Why Lifting the Embargo Tomorrow Wouldn't Change a Thing
Imagine a scenario where the U.S. lifts every sanction tomorrow.
What happens?
- Capital Flight: Without structural reform, any new investment would be swallowed by the military-run monopolies.
- No Protection for Private Property: Why would a serious multinational invest in a country where the government can seize your assets on a whim?
- The Labor Trap: Foreign companies in Cuba are forced to hire through state agencies. The company pays the state in Euros; the state pays the worker a pittance in Pesos. This is a tax on labor that exceeds 90%.
The embargo is a convenient ghost. It allows the Communist Party to blame every failure—from bread shortages to collapsing buildings—on an external enemy. If the embargo disappeared, the regime would lose its only remaining source of legitimacy. They need the "blockade" to explain why their ideology has failed so spectacularly.
The Uncomfortable Truth About "Sovereignty"
The argument that the U.S. is violating Cuban sovereignty is a masterclass in projection.
The Cuban government has spent decades surrendering its sovereignty to foreign powers in exchange for subsidies. First, it was the Soviet Union. When that well ran dry, it was Venezuela. Now, it’s a desperate mix of Russian oil and Chinese infrastructure loans.
The island is not "independent." It is a professional dependent. It has moved from one colonial master to another, all while the ruling class maintains a lifestyle that would make a Gilded Age industrialist blush.
Stop Asking the Wrong Questions
The question isn't "What could Cuba do without the blockade?"
The real question is: "Why does the Cuban government forbid its own citizens from owning businesses, importing goods freely, and competing with the military's monopolies?"
The most restrictive blockade in Cuba isn't the one enforced by U.S. Coast Guard cutters.

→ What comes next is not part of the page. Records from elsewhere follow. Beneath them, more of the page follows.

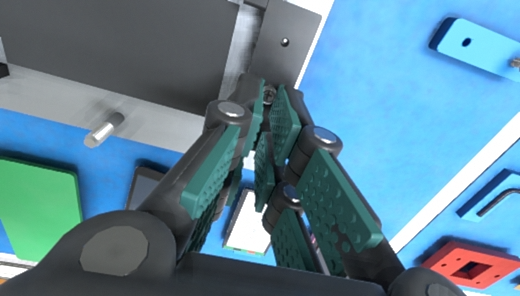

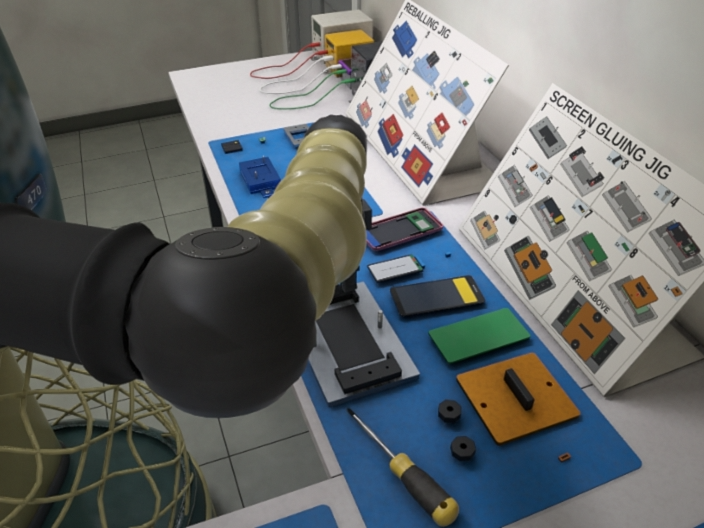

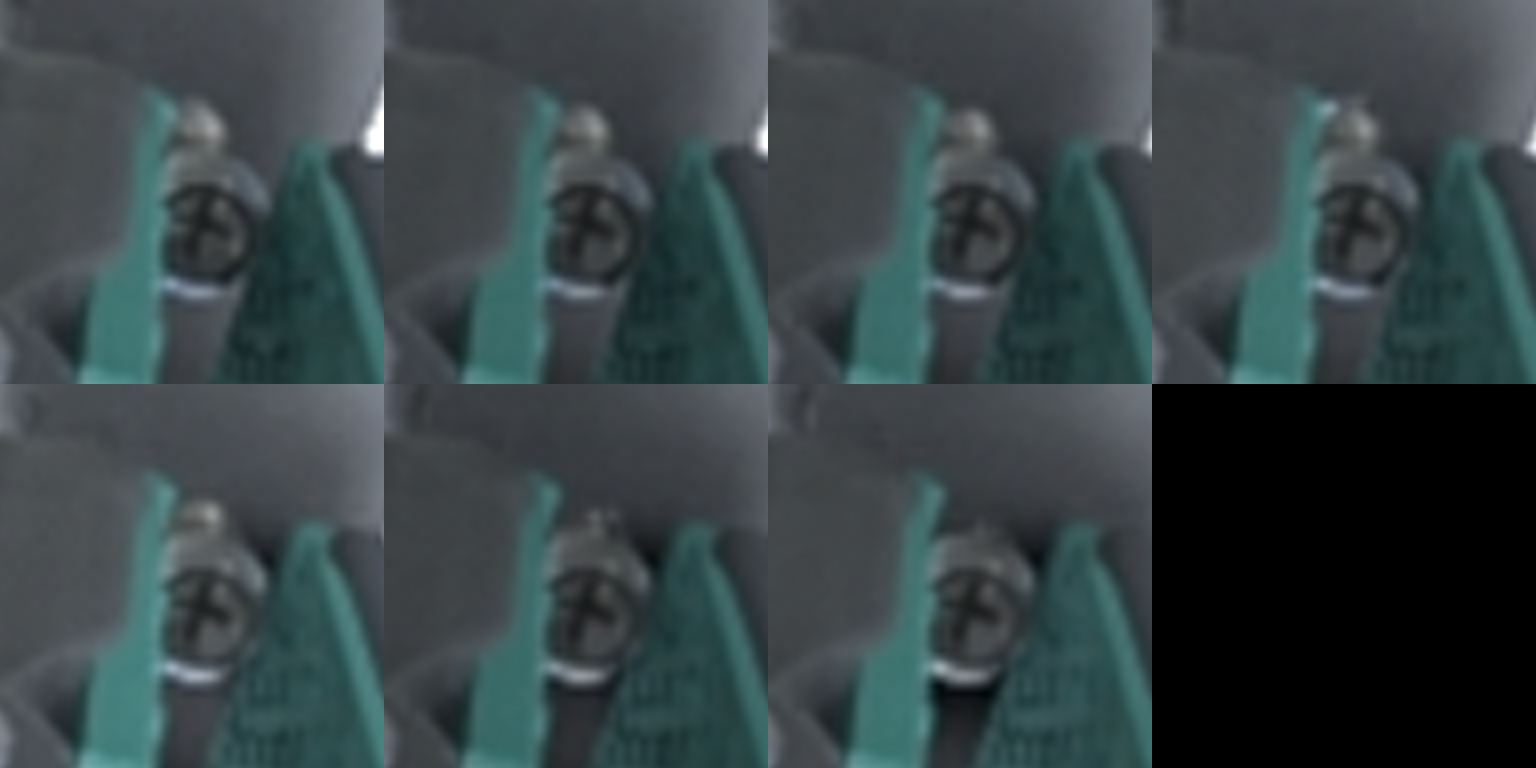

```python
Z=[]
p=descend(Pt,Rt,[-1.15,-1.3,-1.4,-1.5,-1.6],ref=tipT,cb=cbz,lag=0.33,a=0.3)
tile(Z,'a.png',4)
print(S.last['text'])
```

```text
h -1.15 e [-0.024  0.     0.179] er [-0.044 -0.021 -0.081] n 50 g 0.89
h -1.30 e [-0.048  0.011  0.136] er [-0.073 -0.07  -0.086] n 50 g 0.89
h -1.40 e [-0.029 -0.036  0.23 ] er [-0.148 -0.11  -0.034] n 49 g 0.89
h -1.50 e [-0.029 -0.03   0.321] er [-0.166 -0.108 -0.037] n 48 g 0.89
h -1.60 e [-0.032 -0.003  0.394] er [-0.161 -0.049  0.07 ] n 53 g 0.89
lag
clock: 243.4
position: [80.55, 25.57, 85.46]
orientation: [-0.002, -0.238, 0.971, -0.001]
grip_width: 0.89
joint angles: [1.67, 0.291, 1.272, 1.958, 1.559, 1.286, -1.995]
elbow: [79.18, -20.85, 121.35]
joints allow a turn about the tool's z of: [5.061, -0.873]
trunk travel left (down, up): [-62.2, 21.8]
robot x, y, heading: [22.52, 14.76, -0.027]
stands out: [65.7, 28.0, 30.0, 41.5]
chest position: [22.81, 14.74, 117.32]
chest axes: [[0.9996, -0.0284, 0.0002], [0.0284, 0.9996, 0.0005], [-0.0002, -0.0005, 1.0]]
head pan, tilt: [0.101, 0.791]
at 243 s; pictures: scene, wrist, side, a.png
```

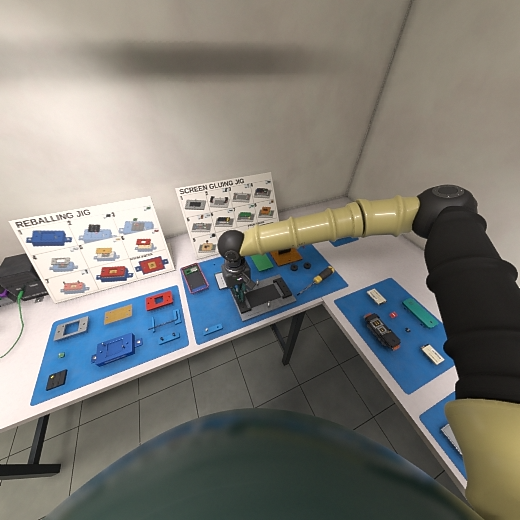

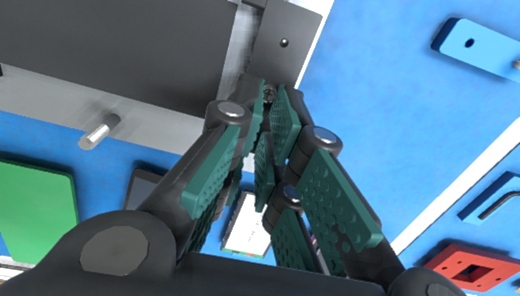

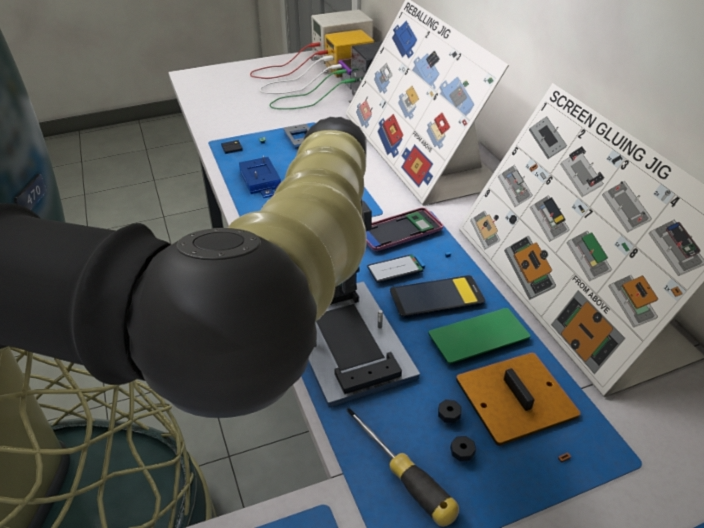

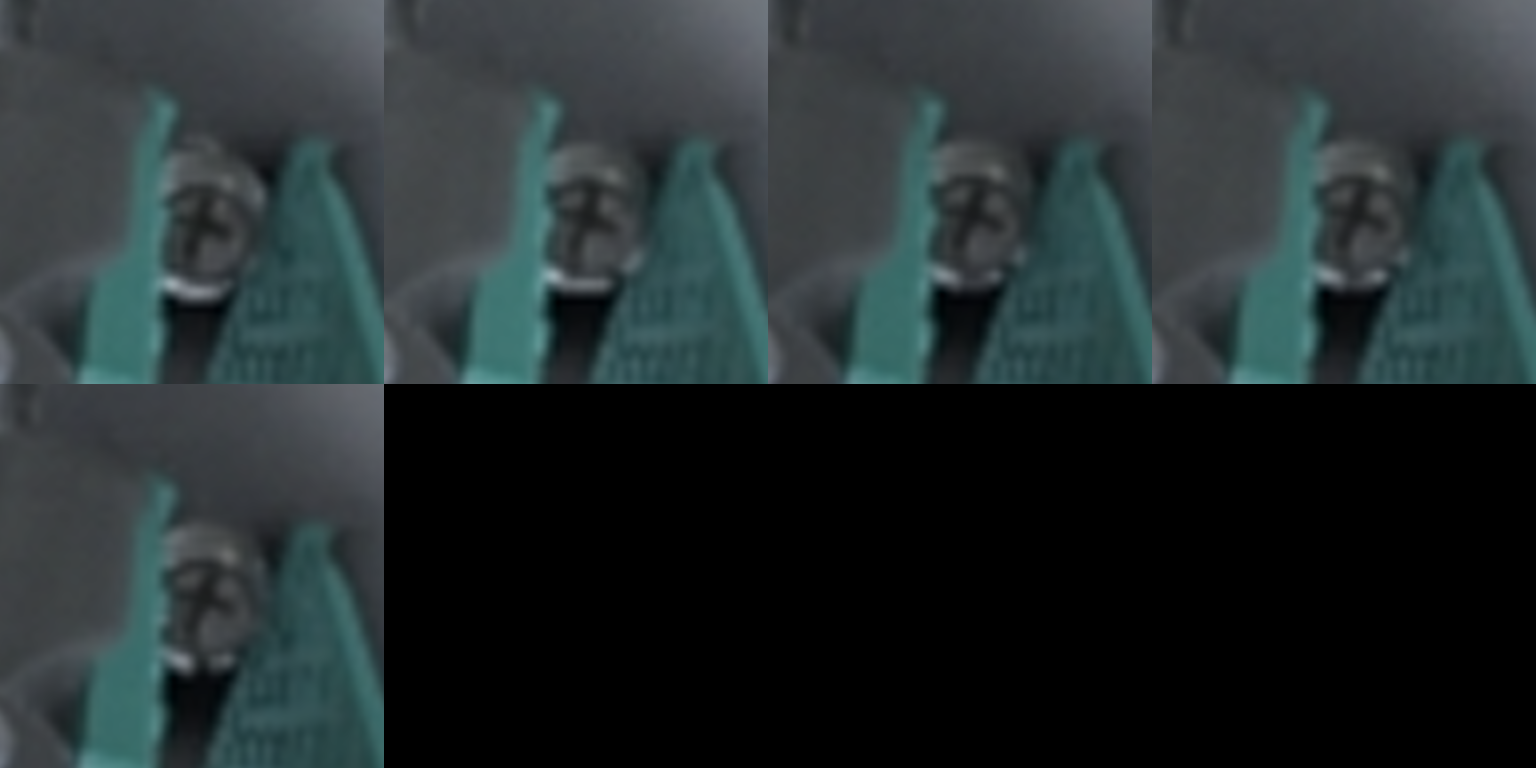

It’s the one enforced by the Cuban Ministry of the Interior against its own people. Until a Cuban can open a store, hire an employee, and keep their earnings without the state taking the lion's share, no amount of U.S. policy change will matter.
We are witnessing the slow-motion collapse of a command economy that refused to evolve. It’s time to stop mourning the "potential" of a failed system and start acknowledging that the call is coming from inside the house.
The tragedy of Cuba isn't what the U.S. did to it. It's what Cuba did to itself.
Stop looking for a villain in Washington when the jailers are in Havana.